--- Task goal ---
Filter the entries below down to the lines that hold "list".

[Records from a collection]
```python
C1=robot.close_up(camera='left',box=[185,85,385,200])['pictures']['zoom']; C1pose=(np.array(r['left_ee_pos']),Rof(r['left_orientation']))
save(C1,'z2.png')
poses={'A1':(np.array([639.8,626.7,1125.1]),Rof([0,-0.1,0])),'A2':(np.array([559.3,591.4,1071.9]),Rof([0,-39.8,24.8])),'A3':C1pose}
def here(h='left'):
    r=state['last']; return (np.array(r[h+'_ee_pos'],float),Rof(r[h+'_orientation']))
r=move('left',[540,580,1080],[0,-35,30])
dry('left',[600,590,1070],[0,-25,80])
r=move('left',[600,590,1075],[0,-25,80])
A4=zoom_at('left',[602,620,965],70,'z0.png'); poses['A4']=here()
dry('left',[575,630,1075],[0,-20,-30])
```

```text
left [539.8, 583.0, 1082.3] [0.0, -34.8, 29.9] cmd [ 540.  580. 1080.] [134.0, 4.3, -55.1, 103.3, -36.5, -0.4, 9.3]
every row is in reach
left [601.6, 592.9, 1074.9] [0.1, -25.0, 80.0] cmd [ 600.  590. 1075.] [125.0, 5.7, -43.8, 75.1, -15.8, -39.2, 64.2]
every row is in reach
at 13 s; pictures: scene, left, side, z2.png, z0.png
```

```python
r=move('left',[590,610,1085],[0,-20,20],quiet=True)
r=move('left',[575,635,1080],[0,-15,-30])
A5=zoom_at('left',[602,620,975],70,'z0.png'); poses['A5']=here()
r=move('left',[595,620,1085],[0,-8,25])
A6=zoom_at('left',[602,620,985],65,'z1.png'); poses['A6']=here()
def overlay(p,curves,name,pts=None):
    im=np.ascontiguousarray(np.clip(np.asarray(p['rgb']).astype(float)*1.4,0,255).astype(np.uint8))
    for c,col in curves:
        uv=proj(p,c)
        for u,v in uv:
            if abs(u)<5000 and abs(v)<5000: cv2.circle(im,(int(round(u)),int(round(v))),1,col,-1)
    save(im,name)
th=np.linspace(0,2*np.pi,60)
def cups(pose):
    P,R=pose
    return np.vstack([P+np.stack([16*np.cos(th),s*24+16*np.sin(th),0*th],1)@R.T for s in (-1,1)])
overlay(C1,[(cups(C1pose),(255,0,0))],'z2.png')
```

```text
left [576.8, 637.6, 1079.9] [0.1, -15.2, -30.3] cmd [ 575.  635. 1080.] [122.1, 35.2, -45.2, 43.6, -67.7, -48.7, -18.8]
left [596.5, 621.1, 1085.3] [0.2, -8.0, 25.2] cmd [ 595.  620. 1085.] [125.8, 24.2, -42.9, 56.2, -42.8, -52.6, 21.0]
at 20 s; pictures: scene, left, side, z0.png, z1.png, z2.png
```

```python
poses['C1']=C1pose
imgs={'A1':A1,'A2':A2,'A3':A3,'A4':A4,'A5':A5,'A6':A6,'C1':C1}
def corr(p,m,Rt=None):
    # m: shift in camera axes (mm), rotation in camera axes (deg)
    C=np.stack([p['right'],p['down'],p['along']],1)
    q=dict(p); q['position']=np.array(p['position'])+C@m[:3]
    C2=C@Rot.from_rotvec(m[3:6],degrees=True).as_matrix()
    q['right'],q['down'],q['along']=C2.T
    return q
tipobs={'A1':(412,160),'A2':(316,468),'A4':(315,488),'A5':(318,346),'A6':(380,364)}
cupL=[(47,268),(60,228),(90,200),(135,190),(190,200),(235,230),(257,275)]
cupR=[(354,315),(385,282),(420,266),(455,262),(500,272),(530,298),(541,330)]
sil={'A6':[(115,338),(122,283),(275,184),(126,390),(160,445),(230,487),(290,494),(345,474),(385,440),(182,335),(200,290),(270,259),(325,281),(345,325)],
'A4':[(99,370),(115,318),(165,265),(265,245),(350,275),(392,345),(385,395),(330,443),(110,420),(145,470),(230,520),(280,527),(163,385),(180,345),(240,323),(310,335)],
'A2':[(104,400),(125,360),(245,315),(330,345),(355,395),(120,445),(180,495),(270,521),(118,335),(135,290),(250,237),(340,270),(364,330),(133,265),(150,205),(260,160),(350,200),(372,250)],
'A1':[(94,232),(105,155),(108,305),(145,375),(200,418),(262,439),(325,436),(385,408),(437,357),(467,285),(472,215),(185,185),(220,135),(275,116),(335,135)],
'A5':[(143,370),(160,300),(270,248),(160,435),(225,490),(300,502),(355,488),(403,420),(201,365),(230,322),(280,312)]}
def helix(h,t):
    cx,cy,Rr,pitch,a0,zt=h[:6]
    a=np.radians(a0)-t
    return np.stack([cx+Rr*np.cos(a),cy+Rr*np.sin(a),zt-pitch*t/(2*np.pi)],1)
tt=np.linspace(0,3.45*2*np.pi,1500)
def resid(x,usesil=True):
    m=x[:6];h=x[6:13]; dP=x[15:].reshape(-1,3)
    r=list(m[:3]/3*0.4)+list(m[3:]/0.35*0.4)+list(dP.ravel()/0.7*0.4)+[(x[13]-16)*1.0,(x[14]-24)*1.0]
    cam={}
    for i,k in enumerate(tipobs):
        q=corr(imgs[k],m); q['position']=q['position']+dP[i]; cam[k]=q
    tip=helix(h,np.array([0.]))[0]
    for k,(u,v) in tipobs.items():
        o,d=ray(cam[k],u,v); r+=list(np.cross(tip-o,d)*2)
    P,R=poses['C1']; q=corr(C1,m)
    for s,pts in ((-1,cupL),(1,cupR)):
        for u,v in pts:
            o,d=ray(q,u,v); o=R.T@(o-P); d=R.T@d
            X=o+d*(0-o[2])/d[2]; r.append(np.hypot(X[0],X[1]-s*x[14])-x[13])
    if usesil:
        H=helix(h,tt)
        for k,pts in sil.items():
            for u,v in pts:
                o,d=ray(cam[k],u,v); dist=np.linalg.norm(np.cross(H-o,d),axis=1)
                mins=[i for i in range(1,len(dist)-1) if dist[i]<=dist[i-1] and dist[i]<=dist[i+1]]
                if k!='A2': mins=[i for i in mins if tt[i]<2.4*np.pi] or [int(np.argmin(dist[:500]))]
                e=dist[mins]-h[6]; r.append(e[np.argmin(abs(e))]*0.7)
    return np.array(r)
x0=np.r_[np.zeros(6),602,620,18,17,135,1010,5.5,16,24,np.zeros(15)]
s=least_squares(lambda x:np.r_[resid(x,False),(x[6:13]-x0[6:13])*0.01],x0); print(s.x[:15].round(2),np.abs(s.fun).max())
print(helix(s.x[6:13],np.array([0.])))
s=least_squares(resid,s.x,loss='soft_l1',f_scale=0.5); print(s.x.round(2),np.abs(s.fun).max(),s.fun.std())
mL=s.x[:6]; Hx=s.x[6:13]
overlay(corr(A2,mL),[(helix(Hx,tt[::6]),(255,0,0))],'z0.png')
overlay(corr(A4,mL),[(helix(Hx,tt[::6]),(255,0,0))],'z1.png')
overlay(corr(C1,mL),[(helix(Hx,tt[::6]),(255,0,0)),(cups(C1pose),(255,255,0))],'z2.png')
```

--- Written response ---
    r=list(m[:3]/3*0.4)+list(m[3:]/0.35*0.4)+list(dP.ravel()/0.7*0.4)+[(x[13]-16)*1.0,(x[14]-24)*1.0]
        o,d=ray(cam[k],u,v); r+=list(np.cross(tip-o,d)*2)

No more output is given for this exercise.